We have studied in the present paper the environment and the clustering properties of the X-ray selected point-like sources with spectroscopic redshifts from the 25 deg2 XXL-S field in two redshift ranges: 1012 sources with 0.2 < z < 0.6 and 580 sources with 0.6 < z < 1.0.

Table 4

Kolmogorov–Smirnov pKS and t-test pt probabilities of the real and mock minimum distance distributions (Dmin,real and Dmin,mock in Mpc) and the corresponding mean values between the clusters and the agglomerates with different populations being drawn from the same parent population.

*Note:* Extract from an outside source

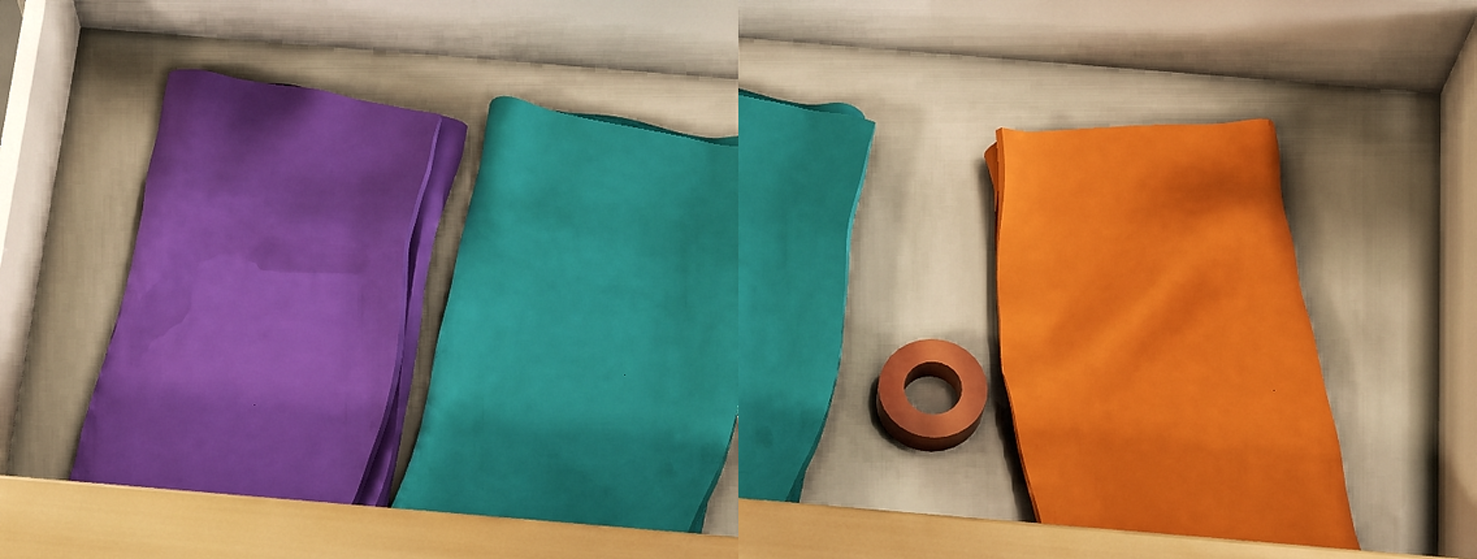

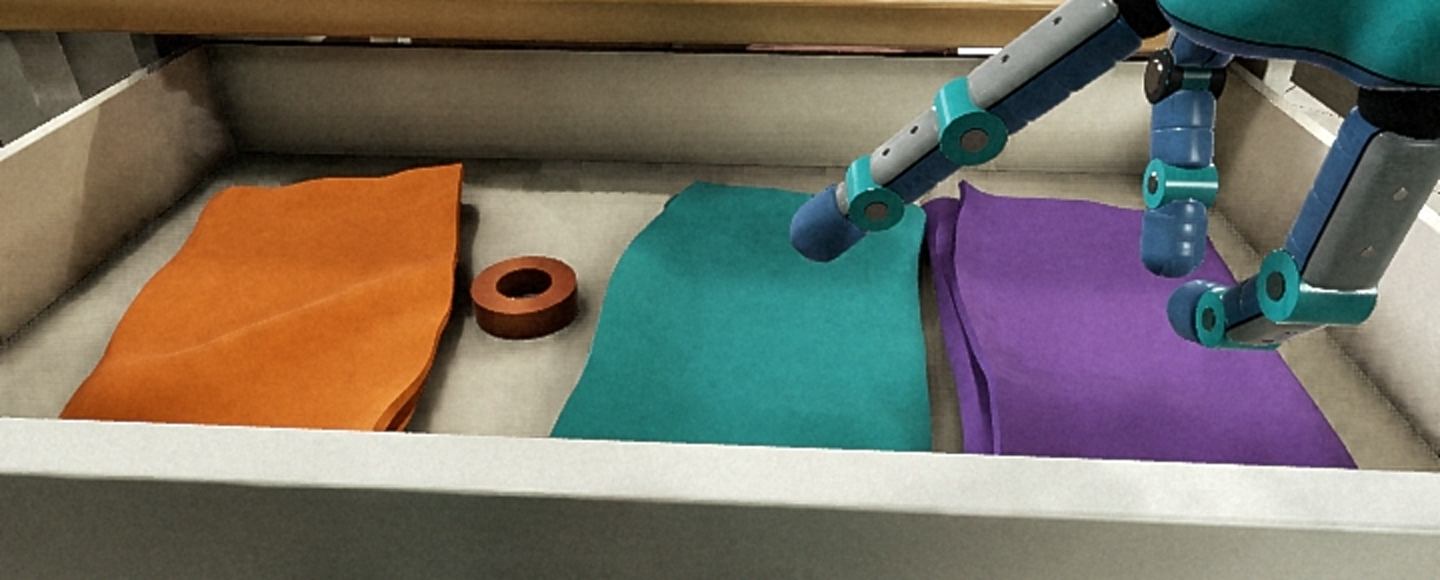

6.1 Small- and large-scale environments of X-ray AGN

It was shown, in general, that the X-ray selected AGN reside in all kinds of environments. This is in agreement with previous works for AGN selected in the optical, X-ray, and radio (cf. Gilmour et al. 2009; Constantin et al. 2008; Silverman et al. 2009; Lietzen et al. 2009, 2011; Tasse et al. 2008, 2011; Melnyk et al. 2013; Hwang et al. 2012; Gendre et al. 2013; Manzer & De Robertis 2014; Karouzos et al. 2014a,b; Song et al. 2016).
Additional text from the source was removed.